Chloë Bass
2022 FIC Fellow
Chloë Bass (b. 1984, New York) is a multiform conceptual artist working in performance, situation, conversation, publication, and installation. Her work uses daily life as a site of deep research to address scales of intimacy: where patterns hold and break as group sizes expand. She began her work with a focus on the individual (The Bureau of Self-Recognition, 2011 – 2013), has recently concluded a study of pairs (The Book of Everyday Instruction, 2015 – 2017), and will continue to scale up gradually until she’s working at the scale of the metropolis. She is currently working on Obligation To Others Holds Me in My Place (2018 – 2022), an investigation of intimacy at the scale of immediate families.

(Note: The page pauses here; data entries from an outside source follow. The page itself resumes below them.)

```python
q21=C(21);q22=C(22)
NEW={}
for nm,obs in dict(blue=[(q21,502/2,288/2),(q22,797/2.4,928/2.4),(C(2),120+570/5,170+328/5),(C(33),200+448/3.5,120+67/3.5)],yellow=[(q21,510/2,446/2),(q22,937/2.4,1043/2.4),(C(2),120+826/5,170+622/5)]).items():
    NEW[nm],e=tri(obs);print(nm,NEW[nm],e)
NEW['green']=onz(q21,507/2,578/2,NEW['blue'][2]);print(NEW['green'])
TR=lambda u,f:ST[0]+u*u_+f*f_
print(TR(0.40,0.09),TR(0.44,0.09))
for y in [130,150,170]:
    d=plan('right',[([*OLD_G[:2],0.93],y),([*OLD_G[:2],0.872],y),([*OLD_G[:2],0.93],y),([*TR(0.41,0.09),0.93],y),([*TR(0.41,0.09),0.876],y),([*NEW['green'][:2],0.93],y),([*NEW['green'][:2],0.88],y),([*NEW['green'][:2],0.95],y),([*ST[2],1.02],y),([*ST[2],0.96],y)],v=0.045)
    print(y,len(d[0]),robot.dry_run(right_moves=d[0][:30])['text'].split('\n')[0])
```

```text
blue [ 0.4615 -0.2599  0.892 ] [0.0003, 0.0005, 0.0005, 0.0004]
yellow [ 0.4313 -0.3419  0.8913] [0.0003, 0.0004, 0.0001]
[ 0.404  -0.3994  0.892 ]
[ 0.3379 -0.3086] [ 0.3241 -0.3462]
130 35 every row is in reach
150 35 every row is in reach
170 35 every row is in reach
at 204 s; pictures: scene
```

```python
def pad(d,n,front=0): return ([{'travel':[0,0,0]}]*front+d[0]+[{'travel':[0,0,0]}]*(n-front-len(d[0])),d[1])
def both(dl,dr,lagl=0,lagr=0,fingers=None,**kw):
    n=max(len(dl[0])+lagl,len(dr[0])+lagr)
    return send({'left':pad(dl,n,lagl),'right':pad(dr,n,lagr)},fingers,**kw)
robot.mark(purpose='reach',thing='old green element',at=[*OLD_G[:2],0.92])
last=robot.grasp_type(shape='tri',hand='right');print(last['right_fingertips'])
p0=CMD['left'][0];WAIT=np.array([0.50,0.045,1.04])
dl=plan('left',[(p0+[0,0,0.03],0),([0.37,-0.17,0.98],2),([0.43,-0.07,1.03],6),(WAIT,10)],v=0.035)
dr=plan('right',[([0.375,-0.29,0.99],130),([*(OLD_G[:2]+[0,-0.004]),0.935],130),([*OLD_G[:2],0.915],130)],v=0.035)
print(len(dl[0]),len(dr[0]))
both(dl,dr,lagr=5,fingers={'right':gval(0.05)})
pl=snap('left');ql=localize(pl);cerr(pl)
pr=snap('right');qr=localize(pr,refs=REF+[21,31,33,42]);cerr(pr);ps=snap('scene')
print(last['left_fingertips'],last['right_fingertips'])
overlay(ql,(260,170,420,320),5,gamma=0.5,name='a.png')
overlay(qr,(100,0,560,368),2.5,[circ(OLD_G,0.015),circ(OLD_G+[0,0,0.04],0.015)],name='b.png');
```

Chloë has held numerous fellowships and residencies: she is a 2020 – 2022 Faculty Fellow for the Seminar in Public Engagement at the Center for Humanities (CUNY Graduate Center), a 2020 – 2022 Lucas Art Fellow at Montalvo Art Center, and was a 2019 Art Matters Grantee. Previous recent honors include a residency include a residency at Denniston Hill, the Recess Analog Artist-in-Residence, and a BRIC Media Arts Fellowship. Her projects have appeared nationally and internationally, including recent exhibits at The Pulitzer Arts Foundation, The Studio Museum in Harlem, Mass MoCA, Kunsthalle Wilhelmshaven, BAK basis voor actuele kunst, the Knockdown Center, the Kitchen, the Brooklyn Museum, CUE Art Foundation, Elizabeth Foundation for the Arts Project Space, The Southeastern Center for Contemporary Art, the James Gallery, and elsewhere. Reviews, mentions of, and interviews about her work have appeared in Artforum, The New York Times, Hyperallergic, The Brooklyn Rail, BOMB, Temporary Art Review, and Artnews among others. Her monograph was published by The Operating System in December 2018; her chapbook, #sky #nofilter, was published DoubleCross Press in November 2020. Her short-form writing has been published on Hyperallergic, Arts.Black, and the Walker Reader. She is an Assistant Professor of Art at Queens College, CUNY, where she co-runs Social Practice CUNY with Gregory Sholette.
Projects
[UNTITLED FILM PROJECT], part of Obligation to Others Holds Me in My Place
[UNTITLED FILM PROJECT] is a four-channel feature-length film installation documenting mixed-race/cross-cultural American families. The film draws from the important visual legacy of family home movies to produce a record of regularly occurring special occasions: birthday parties, holiday celebrations, and group gatherings, all as experienced by families that contain and represent a multiplicity of cultural practices. The film's footage will be shot by the families involved: a true "home movie." That footage will then be edited and recombined by artist Chloë Bass to present an intimate document of what it means to be together within difference: neither the magic beauty nor the tragic confusion, but rather the profound everyday nature of family life. Throughout American history, the mixed race body is usually presented either as a disaster (see: the figure of the tragic mulatto, narratives around the violence of passing, etc.), or as a kind of magic (see: serious journalistic features about hybridity as an evolutionary asset, or the common statement "mixed babies are the most beautiful"). This work is looking to undo or undermine both of these poles, suggesting instead that racial mixture is essentially American. The final film installation will be projected to cover all four walls of a room, with viewers seated or walking through that room, moving their own bodies as a way to take in the images within, and relationships between, all four channels. The channels will consist of footage organized by type of occasion celebrated, rather than by subject-family.